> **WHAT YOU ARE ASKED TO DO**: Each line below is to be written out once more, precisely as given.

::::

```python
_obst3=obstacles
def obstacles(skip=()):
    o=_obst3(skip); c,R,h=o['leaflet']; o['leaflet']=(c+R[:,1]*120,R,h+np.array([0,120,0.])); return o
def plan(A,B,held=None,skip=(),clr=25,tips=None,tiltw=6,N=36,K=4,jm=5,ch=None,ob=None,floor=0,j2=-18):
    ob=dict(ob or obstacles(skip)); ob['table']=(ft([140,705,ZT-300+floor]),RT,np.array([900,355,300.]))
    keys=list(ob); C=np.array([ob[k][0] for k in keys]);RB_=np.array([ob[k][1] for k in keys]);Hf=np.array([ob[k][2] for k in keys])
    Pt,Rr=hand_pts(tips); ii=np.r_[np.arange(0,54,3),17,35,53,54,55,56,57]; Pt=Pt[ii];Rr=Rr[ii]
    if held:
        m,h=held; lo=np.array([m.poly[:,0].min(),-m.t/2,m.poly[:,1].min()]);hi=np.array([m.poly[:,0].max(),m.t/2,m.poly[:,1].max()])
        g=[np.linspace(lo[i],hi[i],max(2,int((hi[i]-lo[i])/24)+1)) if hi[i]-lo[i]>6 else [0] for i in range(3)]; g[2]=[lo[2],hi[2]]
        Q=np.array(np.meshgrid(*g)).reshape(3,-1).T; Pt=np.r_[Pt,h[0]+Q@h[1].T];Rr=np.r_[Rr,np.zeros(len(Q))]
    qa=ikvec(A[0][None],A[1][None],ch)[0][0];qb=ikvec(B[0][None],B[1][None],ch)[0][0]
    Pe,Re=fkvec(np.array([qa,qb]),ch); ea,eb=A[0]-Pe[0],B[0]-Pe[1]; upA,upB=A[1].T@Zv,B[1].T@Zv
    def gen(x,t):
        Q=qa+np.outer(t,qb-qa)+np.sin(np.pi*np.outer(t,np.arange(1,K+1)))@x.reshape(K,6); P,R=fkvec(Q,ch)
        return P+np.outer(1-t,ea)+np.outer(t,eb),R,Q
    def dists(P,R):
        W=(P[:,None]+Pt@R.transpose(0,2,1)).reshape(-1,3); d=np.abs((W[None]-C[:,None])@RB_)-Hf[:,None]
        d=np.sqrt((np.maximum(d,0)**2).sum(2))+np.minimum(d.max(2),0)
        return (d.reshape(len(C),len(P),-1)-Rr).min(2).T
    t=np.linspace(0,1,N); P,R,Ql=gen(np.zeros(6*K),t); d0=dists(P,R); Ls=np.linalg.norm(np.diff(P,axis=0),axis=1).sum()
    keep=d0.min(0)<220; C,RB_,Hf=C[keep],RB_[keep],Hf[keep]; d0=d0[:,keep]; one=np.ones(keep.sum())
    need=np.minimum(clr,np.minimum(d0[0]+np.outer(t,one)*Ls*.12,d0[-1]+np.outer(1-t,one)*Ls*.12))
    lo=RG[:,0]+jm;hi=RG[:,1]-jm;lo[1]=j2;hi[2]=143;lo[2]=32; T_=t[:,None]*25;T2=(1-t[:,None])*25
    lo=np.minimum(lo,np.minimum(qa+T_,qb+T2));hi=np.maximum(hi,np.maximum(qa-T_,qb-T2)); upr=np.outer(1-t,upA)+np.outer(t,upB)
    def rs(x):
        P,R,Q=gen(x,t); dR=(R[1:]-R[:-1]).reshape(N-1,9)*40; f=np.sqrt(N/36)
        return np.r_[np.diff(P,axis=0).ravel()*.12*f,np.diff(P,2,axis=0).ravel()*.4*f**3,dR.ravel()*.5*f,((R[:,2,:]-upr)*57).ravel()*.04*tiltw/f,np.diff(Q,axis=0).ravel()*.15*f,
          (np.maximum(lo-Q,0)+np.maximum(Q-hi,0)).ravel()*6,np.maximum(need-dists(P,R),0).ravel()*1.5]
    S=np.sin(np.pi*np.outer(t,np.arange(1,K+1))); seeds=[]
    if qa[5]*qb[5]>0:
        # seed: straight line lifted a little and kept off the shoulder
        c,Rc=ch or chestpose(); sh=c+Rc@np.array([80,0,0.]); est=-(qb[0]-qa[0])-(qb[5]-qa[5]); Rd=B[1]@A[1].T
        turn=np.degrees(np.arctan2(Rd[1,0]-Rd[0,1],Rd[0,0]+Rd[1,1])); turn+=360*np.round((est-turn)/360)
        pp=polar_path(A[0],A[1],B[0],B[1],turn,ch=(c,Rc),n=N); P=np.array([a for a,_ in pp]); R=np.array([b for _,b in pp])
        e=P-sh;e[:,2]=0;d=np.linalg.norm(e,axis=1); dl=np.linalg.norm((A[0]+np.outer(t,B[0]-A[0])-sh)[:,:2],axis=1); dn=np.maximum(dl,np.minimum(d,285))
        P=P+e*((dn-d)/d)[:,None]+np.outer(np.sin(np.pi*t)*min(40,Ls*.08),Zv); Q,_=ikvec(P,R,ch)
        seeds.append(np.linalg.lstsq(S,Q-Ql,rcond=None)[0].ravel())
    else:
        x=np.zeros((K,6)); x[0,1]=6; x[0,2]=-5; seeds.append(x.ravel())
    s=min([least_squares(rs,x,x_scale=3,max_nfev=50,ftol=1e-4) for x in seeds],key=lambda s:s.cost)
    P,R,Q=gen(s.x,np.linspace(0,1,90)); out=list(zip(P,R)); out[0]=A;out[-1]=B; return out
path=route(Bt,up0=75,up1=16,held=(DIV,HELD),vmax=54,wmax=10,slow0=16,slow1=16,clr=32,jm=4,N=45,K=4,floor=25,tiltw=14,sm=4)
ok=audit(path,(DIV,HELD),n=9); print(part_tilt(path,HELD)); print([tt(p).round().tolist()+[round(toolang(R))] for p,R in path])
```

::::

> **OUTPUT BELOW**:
```python
_obst3=obstacles
def obstacles(skip=()):
    o=_obst3(skip); c,R,h=o['leaflet']; o['leaflet']=(c+R[:,1]*120,R,h+np.array([0,120,0.])); return o
def plan(A,B,held=None,skip=(),clr=25,tips=None,tiltw=6,N=36,K=4,jm=5,ch=None,ob=None,floor=0,j2=-18):
    ob=dict(ob or obstacles(skip)); ob['table']=(ft([140,705,ZT-300+floor]),RT,np.array([900,355,300.]))
    keys=list(ob); C=np.array([ob[k][0] for k in keys]);RB_=np.array([ob[k][1] for k in keys]);Hf=np.array([ob[k][2] for k in keys])
    Pt,Rr=hand_pts(tips); ii=np.r_[np.arange(0,54,3),17,35,53,54,55,56,57]; Pt=Pt[ii];Rr=Rr[ii]
    if held:
        m,h=held; lo=np.array([m.poly[:,0].min(),-m.t/2,m.poly[:,1].min()]);hi=np.array([m.poly[:,0].max(),m.t/2,m.poly[:,1].max()])
        g=[np.linspace(lo[i],hi[i],max(2,int((hi[i]-lo[i])/24)+1)) if hi[i]-lo[i]>6 else [0] for i in range(3)]; g[2]=[lo[2],hi[2]]
        Q=np.array(np.meshgrid(*g)).reshape(3,-1).T; Pt=np.r_[Pt,h[0]+Q@h[1].T];Rr=np.r_[Rr,np.zeros(len(Q))]
    qa=ikvec(A[0][None],A[1][None],ch)[0][0];qb=ikvec(B[0][None],B[1][None],ch)[0][0]
    Pe,Re=fkvec(np.array([qa,qb]),ch); ea,eb=A[0]-Pe[0],B[0]-Pe[1]; upA,upB=A[1].T@Zv,B[1].T@Zv
    def gen(x,t):
        Q=qa+np.outer(t,qb-qa)+np.sin(np.pi*np.outer(t,np.arange(1,K+1)))@x.reshape(K,6); P,R=fkvec(Q,ch)
        return P+np.outer(1-t,ea)+np.outer(t,eb),R,Q
    def dists(P,R):
        W=(P[:,None]+Pt@R.transpose(0,2,1)).reshape(-1,3); d=np.abs((W[None]-C[:,None])@RB_)-Hf[:,None]
        d=np.sqrt((np.maximum(d,0)**2).sum(2))+np.minimum(d.max(2),0)
        return (d.reshape(len(C),len(P),-1)-Rr).min(2).T
    t=np.linspace(0,1,N); P,R,Ql=gen(np.zeros(6*K),t); d0=dists(P,R); Ls=np.linalg.norm(np.diff(P,axis=0),axis=1).sum()
    keep=d0.min(0)<220; C,RB_,Hf=C[keep],RB_[keep],Hf[keep]; d0=d0[:,keep]; one=np.ones(keep.sum())
    need=np.minimum(clr,np.minimum(d0[0]+np.outer(t,one)*Ls*.12,d0[-1]+np.outer(1-t,one)*Ls*.12))
    lo=RG[:,0]+jm;hi=RG[:,1]-jm;lo[1]=j2;hi[2]=143;lo[2]=32; T_=t[:,None]*25;T2=(1-t[:,None])*25
    lo=np.minimum(lo,np.minimum(qa+T_,qb+T2));hi=np.maximum(hi,np.maximum(qa-T_,qb-T2)); upr=np.outer(1-t,upA)+np.outer(t,upB)
    def rs(x):
        P,R,Q=gen(x,t); dR=(R[1:]-R[:-1]).reshape(N-1,9)*40; f=np.sqrt(N/36)
        return np.r_[np.diff(P,axis=0).ravel()*.12*f,np.diff(P,2,axis=0).ravel()*.4*f**3,dR.ravel()*.5*f,((R[:,2,:]-upr)*57).ravel()*.04*tiltw/f,np.diff(Q,axis=0).ravel()*.15*f,
          (np.maximum(lo-Q,0)+np.maximum(Q-hi,0)).ravel()*6,np.maximum(need-dists(P,R),0).ravel()*1.5]
    S=np.sin(np.pi*np.outer(t,np.arange(1,K+1))); seeds=[]
    if qa[5]*qb[5]>0:
        # seed: straight line lifted a little and kept off the shoulder
        c,Rc=ch or chestpose(); sh=c+Rc@np.array([80,0,0.]); est=-(qb[0]-qa[0])-(qb[5]-qa[5]); Rd=B[1]@A[1].T
        turn=np.degrees(np.arctan2(Rd[1,0]-Rd[0,1],Rd[0,0]+Rd[1,1])); turn+=360*np.round((est-turn)/360)
        pp=polar_path(A[0],A[1],B[0],B[1],turn,ch=(c,Rc),n=N); P=np.array([a for a,_ in pp]); R=np.array([b for _,b in pp])
        e=P-sh;e[:,2]=0;d=np.linalg.norm(e,axis=1); dl=np.linalg.norm((A[0]+np.outer(t,B[0]-A[0])-sh)[:,:2],axis=1); dn=np.maximum(dl,np.minimum(d,285))
        P=P+e*((dn-d)/d)[:,None]+np.outer(np.sin(np.pi*t)*min(40,Ls*.08),Zv); Q,_=ikvec(P,R,ch)
        seeds.append(np.linalg.lstsq(S,Q-Ql,rcond=None)[0].ravel())
    else:
        x=np.zeros((K,6)); x[0,1]=6; x[0,2]=-5; seeds.append(x.ravel())
    s=min([least_squares(rs,x,x_scale=3,max_nfev=50,ftol=1e-4) for x in seeds],key=lambda s:s.cost)
    P,R,Q=gen(s.x,np.linspace(0,1,90)); out=list(zip(P,R)); out[0]=A;out[-1]=B; return out
path=route(Bt,up0=75,up1=16,held=(DIV,HELD),vmax=54,wmax=10,slow0=16,slow1=16,clr=32,jm=4,N=45,K=4,floor=25,tiltw=14,sm=4)
ok=audit(path,(DIV,HELD),n=9); print(part_tilt(path,HELD)); print([tt(p).round().tolist()+[round(toolang(R))] for p,R in path])
```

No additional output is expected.